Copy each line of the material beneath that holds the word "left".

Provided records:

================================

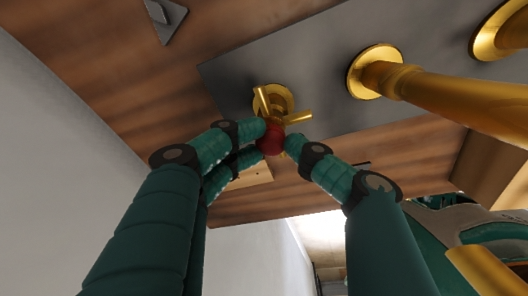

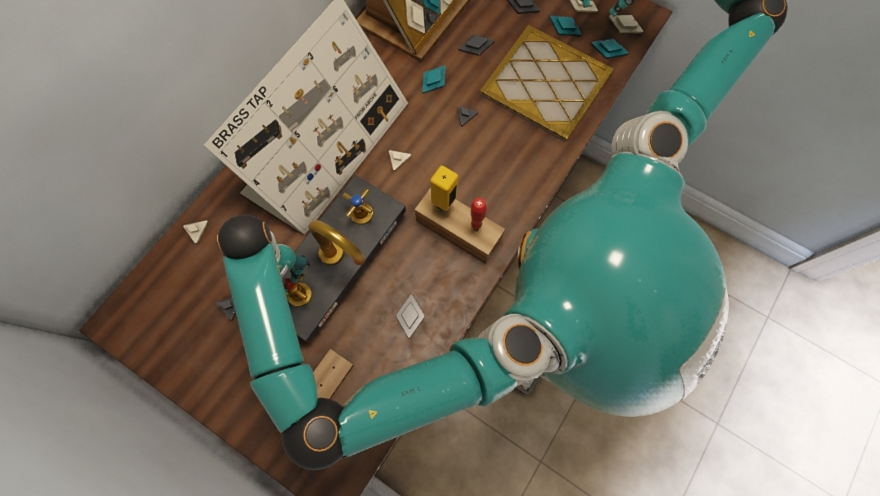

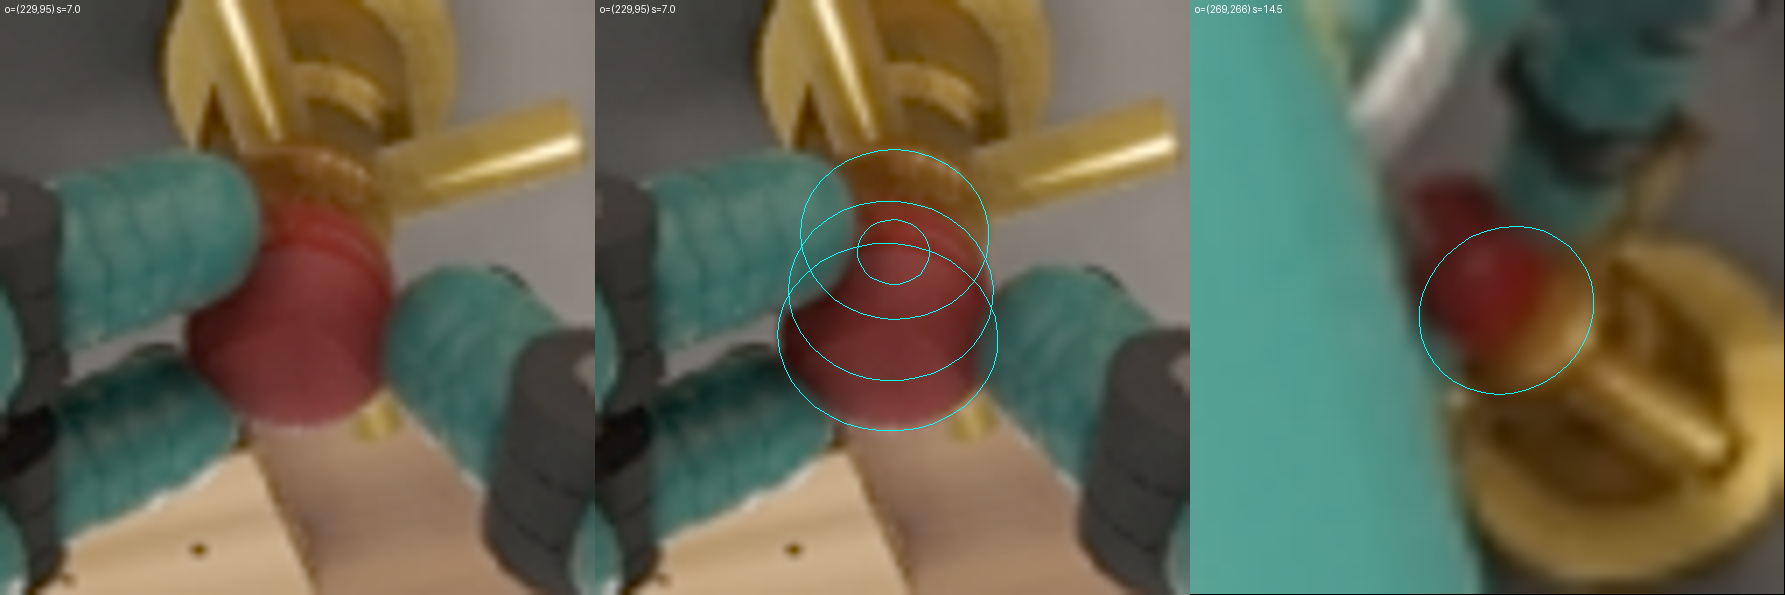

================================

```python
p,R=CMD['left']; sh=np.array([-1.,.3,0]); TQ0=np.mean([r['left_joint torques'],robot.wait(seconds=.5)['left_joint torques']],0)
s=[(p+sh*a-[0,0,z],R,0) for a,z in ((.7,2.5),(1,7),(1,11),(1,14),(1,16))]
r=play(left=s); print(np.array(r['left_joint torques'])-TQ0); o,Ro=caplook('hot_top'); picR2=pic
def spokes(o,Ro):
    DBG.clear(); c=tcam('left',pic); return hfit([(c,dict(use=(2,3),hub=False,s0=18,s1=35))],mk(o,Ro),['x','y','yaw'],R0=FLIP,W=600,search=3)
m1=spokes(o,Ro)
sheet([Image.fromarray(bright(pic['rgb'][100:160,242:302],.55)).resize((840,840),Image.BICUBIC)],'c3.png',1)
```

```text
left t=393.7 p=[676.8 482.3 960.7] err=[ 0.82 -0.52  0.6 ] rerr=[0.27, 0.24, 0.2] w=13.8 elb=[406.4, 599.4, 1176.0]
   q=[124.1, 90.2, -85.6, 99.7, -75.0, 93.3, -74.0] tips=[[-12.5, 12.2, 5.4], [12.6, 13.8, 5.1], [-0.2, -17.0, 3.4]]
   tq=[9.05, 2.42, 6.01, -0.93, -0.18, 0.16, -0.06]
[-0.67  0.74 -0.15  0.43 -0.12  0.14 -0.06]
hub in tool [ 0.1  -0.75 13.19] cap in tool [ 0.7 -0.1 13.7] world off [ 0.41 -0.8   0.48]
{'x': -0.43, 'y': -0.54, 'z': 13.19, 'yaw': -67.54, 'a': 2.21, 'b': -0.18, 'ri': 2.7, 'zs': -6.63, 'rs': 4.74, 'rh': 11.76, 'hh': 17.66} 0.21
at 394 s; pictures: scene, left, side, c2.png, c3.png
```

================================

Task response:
p,R=CMD['left']; sh=np.array([-1.,.3,0]); TQ0=np.mean([r['left_joint torques'],robot.wait(seconds=.5)['left_joint torques']],0)
r=play(left=s); print(np.array(r['left_joint torques'])-TQ0); o,Ro=caplook('hot_top'); picR2=pic
    DBG.clear(); c=tcam('left',pic); return hfit([(c,dict(use=(2,3),hub=False,s0=18,s1=35))],mk(o,Ro),['x','y','yaw'],R0=FLIP,W=600,search=3)
left t=393.7 p=[676.8 482.3 960.7] err=[ 0.82 -0.52  0.6 ] rerr=[0.27, 0.24, 0.2] w=13.8 elb=[406.4, 599.4, 1176.0]
at 394 s; pictures: scene, left, side, c2.png, c3.png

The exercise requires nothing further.